Make a quick referral to your grey matter, and you’ll probably find Morgan in the ‘Sports Cars’ folder, with Jensen filed in ‘Tourers (mostly grand)’.

A generalisation? Perhaps. However, today we appear to have an open-top Morgan grand tourer and a Jensen sports car.

Both the Aero 8 and S-V8 made similar performance claims from their respective V8s; both were originally priced in the £40,000s; and both were conceived in the 1990s. This was a decade of many a revival – some successful, others less so.

It was also a period when established marques flourished.

Classic & Sports Car – Old dogs, new quicks: Morgan Aero 8 and Jensen S-V8

Shades of a revivalist 541R to the nose of the Jensen, while Morgan’s large front wings form a distinctive ‘face’

It even looked as if Britain’s last mainstream manufacturer, Rover Group, was about to make the most unthinkable of comebacks as its range grew and, for the first time in decades, it fielded genuine contenders for class honours.

Spurred on, or perhaps niggled, by the success of the Mazda MX-5, the British motor industry rallied to the cause of saving its most endangered of indigenous motoring species: the sports car.

Rather than nodding to the Jensen-Healey, the S-V8 appears to take its cues from the Austin-Healey 100. There’s that distinctive front grille, the profile, and the works-style wing vents.
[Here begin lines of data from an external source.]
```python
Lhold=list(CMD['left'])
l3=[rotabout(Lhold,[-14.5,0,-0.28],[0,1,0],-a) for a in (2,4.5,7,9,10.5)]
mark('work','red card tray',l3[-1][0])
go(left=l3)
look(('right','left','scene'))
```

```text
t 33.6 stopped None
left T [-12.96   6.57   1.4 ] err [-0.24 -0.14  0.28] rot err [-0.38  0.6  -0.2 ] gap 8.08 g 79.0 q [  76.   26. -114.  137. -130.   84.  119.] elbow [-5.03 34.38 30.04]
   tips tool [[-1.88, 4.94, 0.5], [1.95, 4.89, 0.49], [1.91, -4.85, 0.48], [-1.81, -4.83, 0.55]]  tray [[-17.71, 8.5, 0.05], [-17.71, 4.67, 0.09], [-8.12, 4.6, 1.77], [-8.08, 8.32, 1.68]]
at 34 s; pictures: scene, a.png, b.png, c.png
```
The body colour runs into the cabin, flowing over the top of the doors and around the dash, and even the main four-dial binnacle brings to mind the glorious minimalism of the original ‘Squealie’, albeit this one houses a 170mph speedo and a rev counter with a 7000rpm redline.

Classic & Sports Car – Morgan Aero 8 and Jensen S-V8

The S-V8 sees the blue exterior paint meet simple brown leather in the cabin

There is a reason for these similarities: originally this car was to have been a Healey. But Plan A didn’t work out.

Encouraged by the success of its work on the Plymouth Prowler’s tooling, Creative Manufacturing Systems decided to produce its own sports car in 1998.

Designed by Howard Guy and Gary Doy, the S-V8 started life as Project Rio, a traditional roadster based on a steel monocoque shell wearing aluminium panels and powered by a GM engine.

Customer feedback desired more power than the 208bhp V6 could muster, so Project Rio became Project Vulcan, powered by Ford’s Triton 4.6-litre V8. After generating much excitement at British motor shows in 1998 and 1999, and garnering 300 deposits, a fixed-head variant – the C-V8 – was unveiled in 2000.

The S-V8 was finally launched a year later, and with it a new factory in Speke on Merseyside, making Jensen look set for a Lazarus-style return to the UK market.

Classic & Sports Car: Morgan Aero 8 and Jensen S-V8
Classic & Sports Car – Old dogs, new quicks: Morgan Aero 8 and Jensen S-V8

Mustang-sourced, Cobra-badged Jensen V8 punches out some 325bhp (left), well clear of the Morgan’s smoother 286bhp unit

Yet just when all the faults had been rectified, cars were beginning to be delivered and the new Liverpool factory was about to break even (producing three cars per week), the project ran out of money. In mid-2002 the backers pulled out after just 23 production cars had been built, when it was realised that £9m was not enough to fund a clean-sheet sports car.

The remaining cars and parts were sold to SV Automotive, which built somewhere between eight and 10 further S-V8s, but that really was the end. Sadly, the whole project was blighted by familiar problems with leadership, quality, funds and skilled labour.

Thankfully, no such problems existed at Morgan’s long-established Malvern plant. It is tempting to view the Aero 8 as the first ‘new’ Morgan since the 1963 +4 Plus, but that isn’t quite accurate.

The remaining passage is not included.